Doctors Should Be Urged To Offer PrEP To All Patients At High Risk Of HIV, Task Force Recommends
If new guidelines from the United States Preventive Services Task Force are approved, it would expand access to the medication that's effective against preventing HIV since most private health plans are required under the Affordable Care Act to cover the full cost of services recommended by the panel. “This is definitely fantastic news and validates everything science has been saying all along,” said Dr. Aaron Lord, a physician at New York University School of Medicine. "When taken daily, there’s very good evidence that the chance of acquiring H.I.V. is essentially zero."
The New York Times:
Task Force Calls For Offering PrEP To All At High Risk For H.I.V.
An influential government task force has drafted a recommendation that would for the first time urge doctors to offer a daily prophylactic pill to patients who are at risk for contracting H.I.V. The recommendation would include all men and women whose sexual behavior, sex partners or drug use place them at high risk of contracting the virus that causes AIDS. (Rabin, 11/20)

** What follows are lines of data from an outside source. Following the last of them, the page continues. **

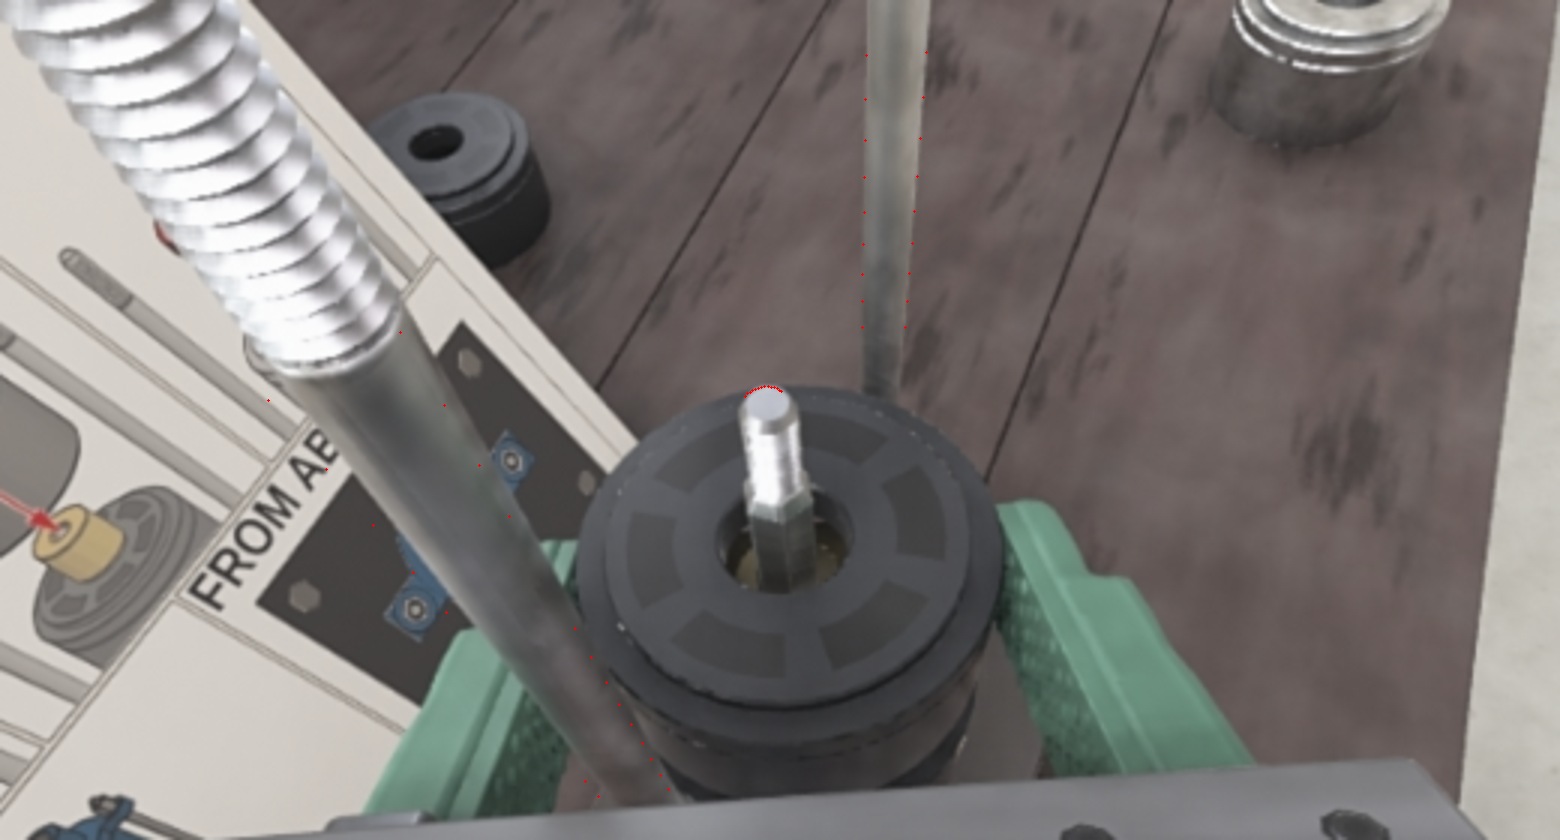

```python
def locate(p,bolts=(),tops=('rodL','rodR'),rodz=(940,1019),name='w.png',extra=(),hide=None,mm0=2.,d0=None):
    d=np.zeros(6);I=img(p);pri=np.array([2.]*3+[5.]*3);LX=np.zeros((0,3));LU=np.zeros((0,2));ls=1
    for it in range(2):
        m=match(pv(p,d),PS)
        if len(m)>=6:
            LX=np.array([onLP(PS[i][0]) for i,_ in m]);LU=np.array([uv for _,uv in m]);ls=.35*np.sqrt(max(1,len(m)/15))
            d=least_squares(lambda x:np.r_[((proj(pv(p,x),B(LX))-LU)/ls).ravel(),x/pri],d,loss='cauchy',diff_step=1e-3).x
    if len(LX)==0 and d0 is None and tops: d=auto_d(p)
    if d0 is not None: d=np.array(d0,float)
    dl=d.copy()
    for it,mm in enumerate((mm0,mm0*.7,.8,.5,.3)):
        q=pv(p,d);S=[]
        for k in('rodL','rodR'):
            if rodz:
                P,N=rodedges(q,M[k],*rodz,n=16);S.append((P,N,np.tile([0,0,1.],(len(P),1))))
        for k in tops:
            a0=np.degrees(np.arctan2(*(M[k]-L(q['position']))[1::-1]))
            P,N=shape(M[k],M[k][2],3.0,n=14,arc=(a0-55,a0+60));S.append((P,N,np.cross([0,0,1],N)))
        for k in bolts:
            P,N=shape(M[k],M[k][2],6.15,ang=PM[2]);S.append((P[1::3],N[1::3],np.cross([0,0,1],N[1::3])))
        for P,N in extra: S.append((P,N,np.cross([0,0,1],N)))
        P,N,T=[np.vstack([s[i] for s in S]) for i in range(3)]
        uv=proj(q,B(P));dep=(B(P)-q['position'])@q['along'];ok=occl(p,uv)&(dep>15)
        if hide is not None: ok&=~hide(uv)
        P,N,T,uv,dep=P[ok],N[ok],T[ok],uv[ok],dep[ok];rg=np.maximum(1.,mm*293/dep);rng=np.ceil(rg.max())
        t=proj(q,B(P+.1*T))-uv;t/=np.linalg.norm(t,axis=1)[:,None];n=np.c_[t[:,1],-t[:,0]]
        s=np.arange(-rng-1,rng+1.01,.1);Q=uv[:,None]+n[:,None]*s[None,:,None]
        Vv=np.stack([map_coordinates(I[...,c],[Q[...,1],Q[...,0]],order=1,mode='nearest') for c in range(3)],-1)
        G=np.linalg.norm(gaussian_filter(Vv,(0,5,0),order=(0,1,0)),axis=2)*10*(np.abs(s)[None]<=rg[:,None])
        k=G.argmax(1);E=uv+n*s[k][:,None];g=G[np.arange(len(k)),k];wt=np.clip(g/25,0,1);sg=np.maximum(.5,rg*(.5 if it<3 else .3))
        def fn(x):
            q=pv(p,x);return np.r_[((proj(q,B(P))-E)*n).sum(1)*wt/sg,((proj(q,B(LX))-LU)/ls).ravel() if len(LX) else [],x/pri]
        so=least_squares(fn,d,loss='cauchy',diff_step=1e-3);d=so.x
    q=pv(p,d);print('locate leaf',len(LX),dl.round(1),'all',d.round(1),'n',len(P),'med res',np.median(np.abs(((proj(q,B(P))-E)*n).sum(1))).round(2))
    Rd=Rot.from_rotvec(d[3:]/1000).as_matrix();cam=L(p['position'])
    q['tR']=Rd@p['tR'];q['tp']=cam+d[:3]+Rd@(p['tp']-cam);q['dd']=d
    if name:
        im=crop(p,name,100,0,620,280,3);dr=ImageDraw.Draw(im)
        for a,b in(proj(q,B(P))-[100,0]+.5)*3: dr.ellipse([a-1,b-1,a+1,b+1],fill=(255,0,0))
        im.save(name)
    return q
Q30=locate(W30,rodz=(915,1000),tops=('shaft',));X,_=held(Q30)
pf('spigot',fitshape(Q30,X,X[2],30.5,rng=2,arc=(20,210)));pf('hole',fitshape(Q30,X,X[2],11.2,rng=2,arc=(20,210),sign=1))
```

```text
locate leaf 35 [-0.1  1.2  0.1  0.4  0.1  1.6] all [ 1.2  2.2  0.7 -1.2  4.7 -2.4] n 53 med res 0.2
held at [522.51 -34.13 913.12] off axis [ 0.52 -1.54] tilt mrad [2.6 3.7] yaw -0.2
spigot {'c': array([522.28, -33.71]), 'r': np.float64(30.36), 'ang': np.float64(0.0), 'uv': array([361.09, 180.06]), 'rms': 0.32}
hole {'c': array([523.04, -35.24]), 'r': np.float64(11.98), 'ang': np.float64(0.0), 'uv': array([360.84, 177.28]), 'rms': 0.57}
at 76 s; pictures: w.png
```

In other national health care news —
The Associated Press:
Feds Re-Approve New Rules For Kentucky Medicaid
The Trump administration has again approved new rules for some of Kentucky's Medicaid population, requiring them to either get a job, volunteer in the community or go to school to keep their government-funded health coverage. The Kentucky Cabinet for Health and Family Services announced the approval on Tuesday, nearly five months after a federal judge blocked the state's first attempt. (11/20)
The Washington Post:
Some Veterans With ALS Were Deprived Of Health Care Benefits, VA Watchdog Finds
The Veterans Affairs Department’s internal watchdog has uncovered widespread errors in how the agency awards benefits to some of its most vulnerable patients: those diagnosed with the devastating neurological disease Amyotrophic Lateral Sclerosis. VA Inspector General Michael Missal, in a review released Tuesday, found that dozens of veterans suffering from ALS were deprived of financial support because staff mishandled their benefits claims. (Rein, 11/20)
The Wall Street Journal:
Apple In Talks To Give Veterans Access To Electronic Medical Records
Apple Inc. is in discussions with the Department of Veterans Affairs to provide portable electronic health records to military veterans, a partnership that would simplify patients’ hospital visits and allow the technology giant to tap millions of new customers, according to people familiar with the effort and emails reviewed by The Wall Street Journal. Under the plans being discussed, Apple would create special software tools allowing the VA’s estimated nine million veterans currently enrolled in the system to transfer their health records to iPhones and provide engineering support to the agency. Apple in January announced its foray into the electronic-records field with a feature that allows patients to import and store medical information. (Kesling and Mickle, 11/20)
NPR/ProPublica:
A CPAP Machine Can Help Some Get Better Sleep But Insurers Don't Make It Easy
As many CPAP users discover, the life-altering device comes with caveats: Health insurance companies are often tracking whether patients use them. If they aren't, the insurers might not cover the machines or the supplies that go with them. And, faced with the popularity of CPAPs — which can cost $400 to $800 — and their need for replacement filters, face masks and hoses, health insurers have deployed a host of tactics that can make the therapy more expensive or even price it out of reach. (Allen, 11/21)
NPR:
Critically Ill Children Who Received Wishes Cut Their Health Care Costs
Researchers looked back at the cases of nearly 1,000 children with serious illnesses who were treated at Nationwide Children's Hospital in Columbus, Ohio. Half the children had received wishes and the other half hadn't. The children granted wishes were substantially less likely to visit the emergency department or to have an unplanned hospital admission within two years as compared with children who hadn't received wishes. (Researchers matched the children's personal and disease characteristics in the study.) "My hypothesis is that these kids, when they come back, are more engaged with their families and medical providers, and perhaps they're more adherent to their treatment plan," says the study's lead author Dr. Anup D. Patel, section chief of neurology at Nationwide Children's Hospital and an associate professor of pediatrics at Ohio State University College of Medicine in Columbus. (Haelle, 11/20)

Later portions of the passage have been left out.